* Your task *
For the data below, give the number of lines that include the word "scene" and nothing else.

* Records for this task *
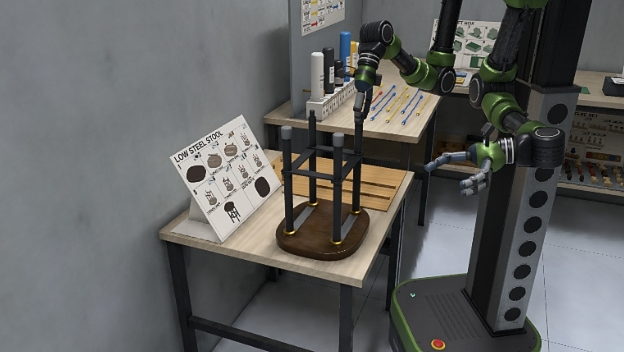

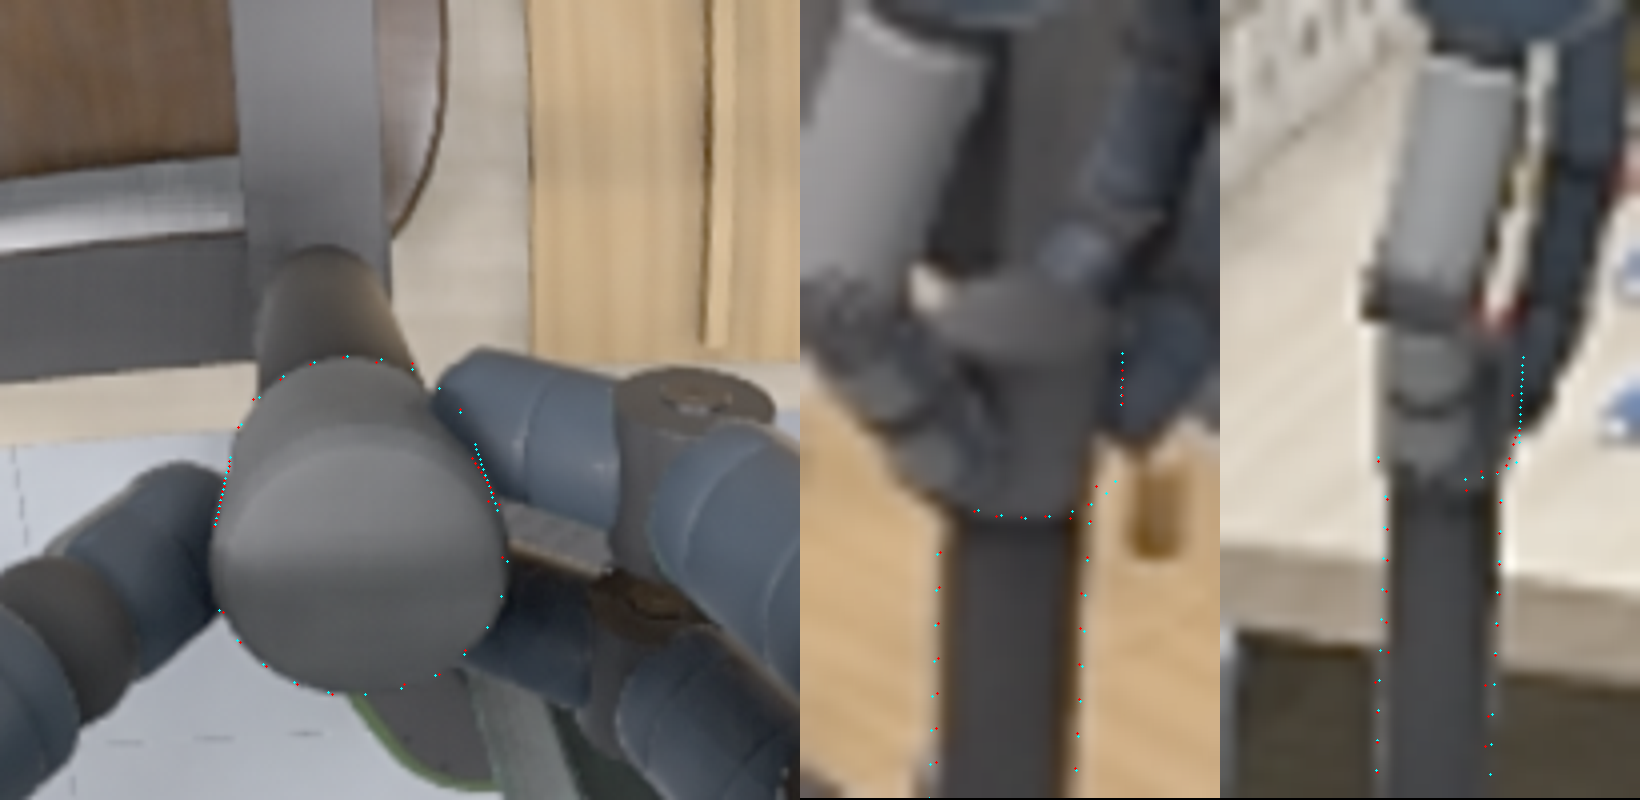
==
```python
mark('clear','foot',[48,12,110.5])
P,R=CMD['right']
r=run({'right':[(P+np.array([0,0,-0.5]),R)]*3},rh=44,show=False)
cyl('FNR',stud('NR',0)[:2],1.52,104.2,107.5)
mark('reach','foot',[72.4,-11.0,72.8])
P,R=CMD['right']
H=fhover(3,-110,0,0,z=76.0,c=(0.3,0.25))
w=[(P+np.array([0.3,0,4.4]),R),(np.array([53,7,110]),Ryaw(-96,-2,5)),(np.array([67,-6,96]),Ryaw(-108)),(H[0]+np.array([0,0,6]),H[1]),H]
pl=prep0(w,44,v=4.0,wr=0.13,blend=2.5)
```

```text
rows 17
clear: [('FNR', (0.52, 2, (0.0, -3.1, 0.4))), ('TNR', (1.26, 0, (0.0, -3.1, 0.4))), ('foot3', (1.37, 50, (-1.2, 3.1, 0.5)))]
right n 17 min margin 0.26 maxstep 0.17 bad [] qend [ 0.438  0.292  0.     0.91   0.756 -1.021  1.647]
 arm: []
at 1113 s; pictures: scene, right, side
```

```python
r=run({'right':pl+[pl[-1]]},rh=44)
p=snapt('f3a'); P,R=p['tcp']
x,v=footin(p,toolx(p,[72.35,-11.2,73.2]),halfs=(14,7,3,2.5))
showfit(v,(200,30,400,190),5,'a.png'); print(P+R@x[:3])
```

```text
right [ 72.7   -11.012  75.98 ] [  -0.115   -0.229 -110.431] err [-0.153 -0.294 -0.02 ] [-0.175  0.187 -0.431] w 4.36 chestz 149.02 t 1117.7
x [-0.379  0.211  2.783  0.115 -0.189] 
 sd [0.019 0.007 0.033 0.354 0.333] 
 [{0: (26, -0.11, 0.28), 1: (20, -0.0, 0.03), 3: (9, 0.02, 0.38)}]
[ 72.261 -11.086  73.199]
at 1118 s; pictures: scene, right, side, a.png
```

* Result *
2